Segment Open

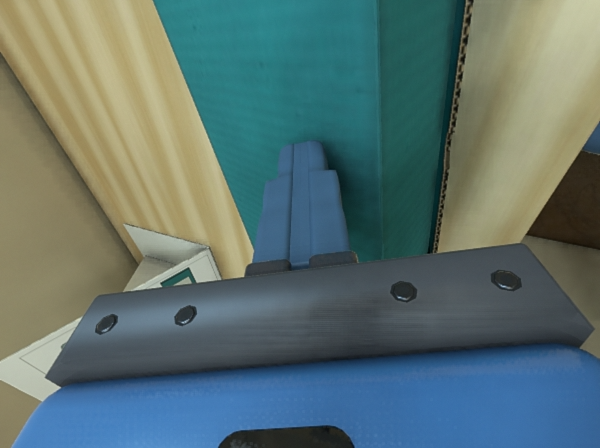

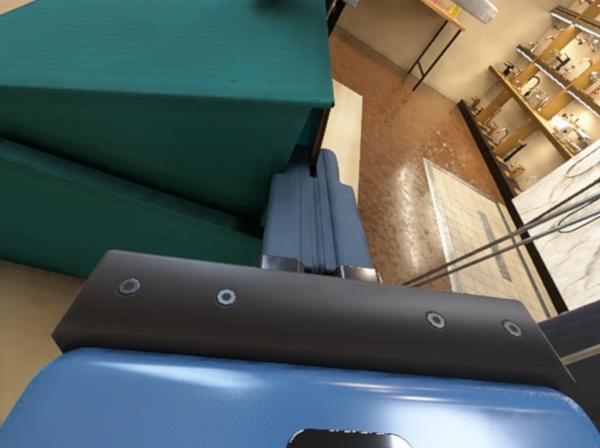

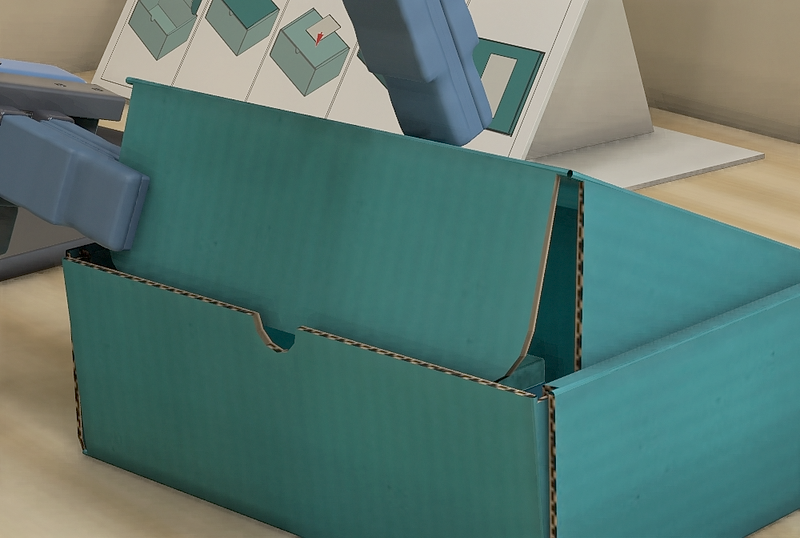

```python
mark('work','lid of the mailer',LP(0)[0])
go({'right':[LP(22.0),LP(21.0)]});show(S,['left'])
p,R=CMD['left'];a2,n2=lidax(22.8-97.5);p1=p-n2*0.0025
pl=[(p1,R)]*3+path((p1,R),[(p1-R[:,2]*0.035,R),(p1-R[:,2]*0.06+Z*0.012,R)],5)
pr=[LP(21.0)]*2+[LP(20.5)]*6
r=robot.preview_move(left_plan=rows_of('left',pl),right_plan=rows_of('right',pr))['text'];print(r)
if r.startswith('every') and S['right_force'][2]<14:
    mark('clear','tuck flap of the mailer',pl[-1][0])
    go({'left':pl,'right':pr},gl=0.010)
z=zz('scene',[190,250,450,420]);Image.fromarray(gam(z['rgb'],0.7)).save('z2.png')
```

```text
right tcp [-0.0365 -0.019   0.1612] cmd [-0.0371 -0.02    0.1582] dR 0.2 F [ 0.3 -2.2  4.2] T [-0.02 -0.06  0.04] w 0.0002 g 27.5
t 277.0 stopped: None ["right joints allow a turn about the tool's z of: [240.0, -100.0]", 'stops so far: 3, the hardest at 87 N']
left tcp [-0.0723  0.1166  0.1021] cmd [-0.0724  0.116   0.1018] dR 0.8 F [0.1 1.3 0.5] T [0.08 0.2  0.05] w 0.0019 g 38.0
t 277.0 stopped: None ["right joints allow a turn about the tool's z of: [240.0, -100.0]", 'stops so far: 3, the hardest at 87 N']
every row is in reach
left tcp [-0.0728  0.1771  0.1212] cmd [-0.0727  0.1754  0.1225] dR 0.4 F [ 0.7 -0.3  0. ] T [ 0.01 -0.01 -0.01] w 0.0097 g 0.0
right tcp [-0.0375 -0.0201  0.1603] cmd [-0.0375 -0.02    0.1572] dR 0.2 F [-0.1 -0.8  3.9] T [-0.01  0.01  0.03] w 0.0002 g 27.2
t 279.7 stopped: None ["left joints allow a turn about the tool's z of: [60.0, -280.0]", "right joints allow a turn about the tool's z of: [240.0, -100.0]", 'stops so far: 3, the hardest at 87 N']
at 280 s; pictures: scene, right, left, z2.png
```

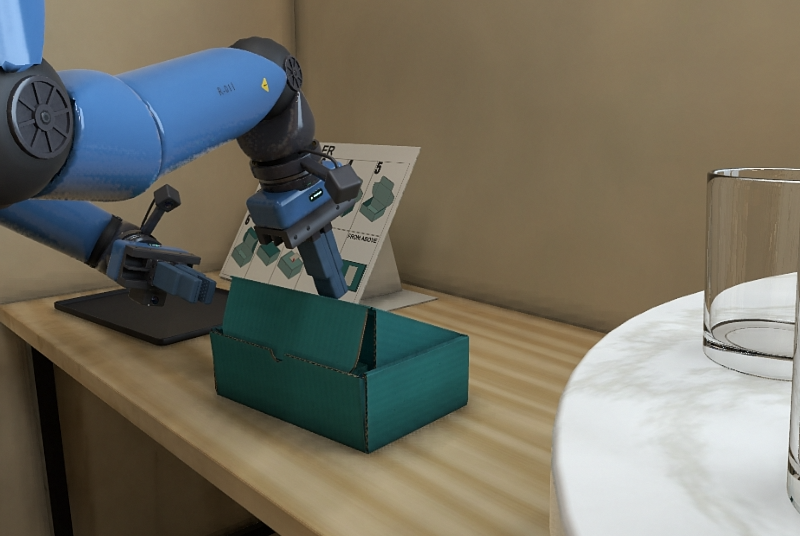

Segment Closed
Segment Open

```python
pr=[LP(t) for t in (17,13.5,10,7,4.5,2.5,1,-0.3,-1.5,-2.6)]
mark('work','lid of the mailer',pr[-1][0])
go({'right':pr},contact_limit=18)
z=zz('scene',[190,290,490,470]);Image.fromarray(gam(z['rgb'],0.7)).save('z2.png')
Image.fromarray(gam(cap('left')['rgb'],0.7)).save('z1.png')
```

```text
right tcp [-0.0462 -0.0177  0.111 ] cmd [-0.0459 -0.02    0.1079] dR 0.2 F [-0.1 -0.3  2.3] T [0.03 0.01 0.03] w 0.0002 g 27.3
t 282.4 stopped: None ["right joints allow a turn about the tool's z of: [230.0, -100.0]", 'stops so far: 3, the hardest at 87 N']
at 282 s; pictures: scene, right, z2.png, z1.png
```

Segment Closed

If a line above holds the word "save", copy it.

z=zz('scene',[190,250,450,420]);Image.fromarray(gam(z['rgb'],0.7)).save('z2.png')
z=zz('scene',[190,290,490,470]);Image.fromarray(gam(z['rgb'],0.7)).save('z2.png')
Image.fromarray(gam(cap('left')['rgb'],0.7)).save('z1.png')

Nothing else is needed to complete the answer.